By Rick Cawley
For the Review
The next time you want to visualize the image of someone taken well before their time by the ravages of the Covid pandemic, picture the face of recently departed 5th District Officer Tab Ali.
Officer Ali, who was a fit 60 at the time of his passing, was the embodiment of good health. Ali worked out daily, was a member of various gyms and participated in distance races. He could still get up and down a basketball court without breaking a sweat. He rode his bike every day as part of his 5th District patrol assignment along the Manayunk business corridor.
And yet, upon developing flu-like symptoms, he would succumb to the often deadly virus in his home in a matter of days.
At the request of Central Manayunk Council President John Teague, who is the unofficial “Mayor of Manayunk, and who did yeoman’s work presiding over the event, the City of Philadelphia and the Phila. Police Department staged a stirring tribute last week at the 5th District station focused on a man that so many held in the highest regard. The cold temperatures and heaps of snow on the ground did not deter a sizable turnout of those wishing to honor a trusted fixture in our community.
The list of attendees was impressive and included Mayor Jim Kenney, Police Commissioner Danielle Outlaw, John McNesby from the Fraternal Order of Police, Council members Curtis Jones Jr. and Katherine Gilmore Richardson as well as more local heavy hitters such as Manayunk Development Corporation Executive Director Gwen Murphy McCauley and former 5th District Captain, John Moroney.
Chaplain Jack Kennedy gave his usual heartfelt invocation to open the salute to Officer Ali. Those who spoke about the life of Officer Ali and their memories of him tossed around adjectives like dedicated, warm, caring, affable, genuine, devout, and earnest.

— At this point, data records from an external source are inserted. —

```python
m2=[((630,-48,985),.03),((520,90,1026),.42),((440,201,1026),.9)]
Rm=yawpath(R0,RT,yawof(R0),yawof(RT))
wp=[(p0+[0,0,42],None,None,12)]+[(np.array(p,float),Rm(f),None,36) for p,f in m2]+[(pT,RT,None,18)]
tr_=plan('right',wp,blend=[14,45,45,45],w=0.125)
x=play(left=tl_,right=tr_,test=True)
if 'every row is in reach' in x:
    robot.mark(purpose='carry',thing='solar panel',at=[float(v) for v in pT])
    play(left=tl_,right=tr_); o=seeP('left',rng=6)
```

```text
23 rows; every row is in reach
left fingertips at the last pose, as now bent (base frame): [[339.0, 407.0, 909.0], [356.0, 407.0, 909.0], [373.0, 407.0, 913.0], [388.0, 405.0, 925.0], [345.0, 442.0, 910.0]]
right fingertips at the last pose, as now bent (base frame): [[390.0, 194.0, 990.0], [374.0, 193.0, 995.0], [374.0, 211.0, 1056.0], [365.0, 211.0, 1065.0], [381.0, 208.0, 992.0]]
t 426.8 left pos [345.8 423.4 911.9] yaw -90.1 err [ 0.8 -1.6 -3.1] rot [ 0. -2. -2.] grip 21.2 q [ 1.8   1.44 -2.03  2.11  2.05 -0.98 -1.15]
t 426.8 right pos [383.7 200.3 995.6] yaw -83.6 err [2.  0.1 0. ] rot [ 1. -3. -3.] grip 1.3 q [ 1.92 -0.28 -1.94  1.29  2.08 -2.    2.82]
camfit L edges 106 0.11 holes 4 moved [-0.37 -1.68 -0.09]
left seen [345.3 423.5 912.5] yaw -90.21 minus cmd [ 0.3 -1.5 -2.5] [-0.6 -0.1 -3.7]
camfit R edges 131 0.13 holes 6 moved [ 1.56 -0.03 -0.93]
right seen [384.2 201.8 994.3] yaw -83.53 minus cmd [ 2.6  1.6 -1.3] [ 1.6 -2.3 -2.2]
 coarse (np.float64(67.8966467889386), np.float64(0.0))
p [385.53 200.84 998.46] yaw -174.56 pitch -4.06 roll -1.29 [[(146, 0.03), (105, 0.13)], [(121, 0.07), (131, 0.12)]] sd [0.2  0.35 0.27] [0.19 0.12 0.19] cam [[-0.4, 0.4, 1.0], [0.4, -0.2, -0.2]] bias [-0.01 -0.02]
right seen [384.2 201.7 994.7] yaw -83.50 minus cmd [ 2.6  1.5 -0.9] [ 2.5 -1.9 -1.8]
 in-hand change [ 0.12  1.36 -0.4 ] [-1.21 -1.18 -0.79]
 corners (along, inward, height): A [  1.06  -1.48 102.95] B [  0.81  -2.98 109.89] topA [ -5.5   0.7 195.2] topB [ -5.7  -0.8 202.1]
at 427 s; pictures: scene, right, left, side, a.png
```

Gwen Murphy McCauley of the MDC was over the moon in her appreciation of how Officer Ali brought such a calming specter to the store and restaurant owners along Main St. as well as an engaging presence to the patrons and residents who crossed paths with him.
John Teague remembered how Officer Ali would stop by his residence on a daily basis to chew the fat, often filling out his paperwork on Teague’s front stoop during Ali’s 15 years on the job in the neighborhood. As might be expected from the mingling of such transcendant personalities, they became fast friends.
Police Commissioner Danielle Outlaw cited Ali’s impeccable service record during his 25 years on the force and the glowing reports of steadfast and implacable police work from his superiors. 5th District Captain Malachi Jones said he couldn’t recall Officer Ali ever missing a day of work and how confident he felt knowing that the Main St. business district was in such capable hands.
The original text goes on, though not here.